Aynı
çağda
Pers ve
Medya'da
hüküm süren Ahameniş İmparatorluğu ile büyük bir mücadeleye
girişmiştir. Tomris Hatun barışçıl ama savunmaya önem veren
bir yapıya önem göstermiş, bunu bir zayıflık olarak gören Pers
İmparatoru Büyük Kiros ise
hiç durmadan Saka topraklarına akın düzenlemiştir. Persler
Saka
topraklarına girdiği vakit yakılmış tarlalardan başka bir şey
bulamıyorlardı. Çünkü Sakalar geri çekiliyor ve savaş için
uygun bir mevzi ve an bekliyorlar, bu olmadığı takdirde de savaşa
girişmiyorlardı. Sakaları kovalamaktan bıkan Büyük Kiros İran'a
geri dönmek zorunda kalıyordu. Bir süre sonra kendisine tabî
olması ve kendisiyle evlenmeyi kabul ettiği takdirde Tomris Hatun
ile uğraşmayacağını vaad etti.
Tomris Hatun bunun bir oyun olduğunu biliyordu ve teklifi reddetti.
Tomris Hatun bunun bir oyun olduğunu biliyordu ve teklifi reddetti.
Buna
kızan Büyük Kiros büyük bir ordu toplayarak tekrar Saka
topraklarına girdi. Bu orduda savaş için eğitilmiş yüzlerce
köpek de vardı. Tomris Hatun artık kaçmanın yarar
sağlamayacağını anlayıp uygun bir alan seçip Büyük Kiros'un
ordusunu beklemeye başlar. İki ordu aralarında birkaç kilometre
kalacak bir biçimde mevzilenir.
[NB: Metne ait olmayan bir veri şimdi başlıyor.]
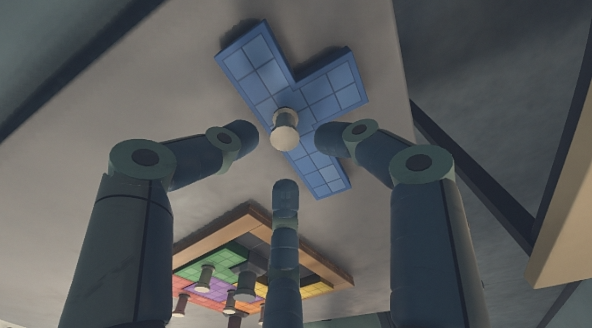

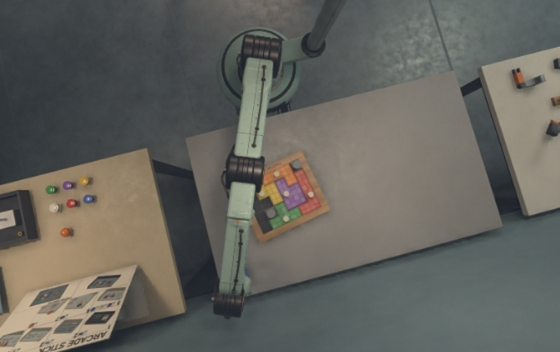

Güneş battığı için savaşa
tutuşmazlar ancak gece Büyük Kiros bir hile düşünmüş ve iki
ordunun arasında bir çadır kurdurmuştur ve içinde güzel kızlar
ve yiyecekler ve şarap bulunan çadıra ansızın saldırı
düzenleyen Tomris Hatun'un oğlu ve beraberindeki kuvvetler,
içerideki birkaç Pers'i öldürüp eğlenceye dalmışlardır.
Ancak birkaç saat sonra bir baskın düzenleyen Pers kuvvetleri
çadırı basıp Tomris Hatun'un oğlu da olmak üzere içerideki
Sakaları öldürürler. Tomris çok sevdiği oğlunun ölümüne
üzülür. Yemin ederek şöyle söyler: Kana susamış
Kirus! Sen oğlumu mertlikle değil o içtikçe zıvanadan çıktığın
şarapla öldürdün. Ama güneşe yemin ederim ki seni kanla
doyuracağım!
Ertesi
gün yapılan savaşı Sakalar kazanır. Ok atmakta usta olan ve
savaş arabalarını büyük ustalıkla kullanan Sakalar, savaş
köpeklerine rağmen Persleri bozguna uğratır. Ölenler arasında
Pers kralı Büyük Kiros da vardır.
Tomris
Hatun sözünde durur ve Büyük Kiros'un kesik başını kan dolu
bir tulumun içine atar. Tomris Hatun, Büyük Kiros'un kafasını
kan dolu bir fıçıya atarak "Hayatında kan içmeye
doymamıştın, şimdi seni, kanla doyuruyorum!" der.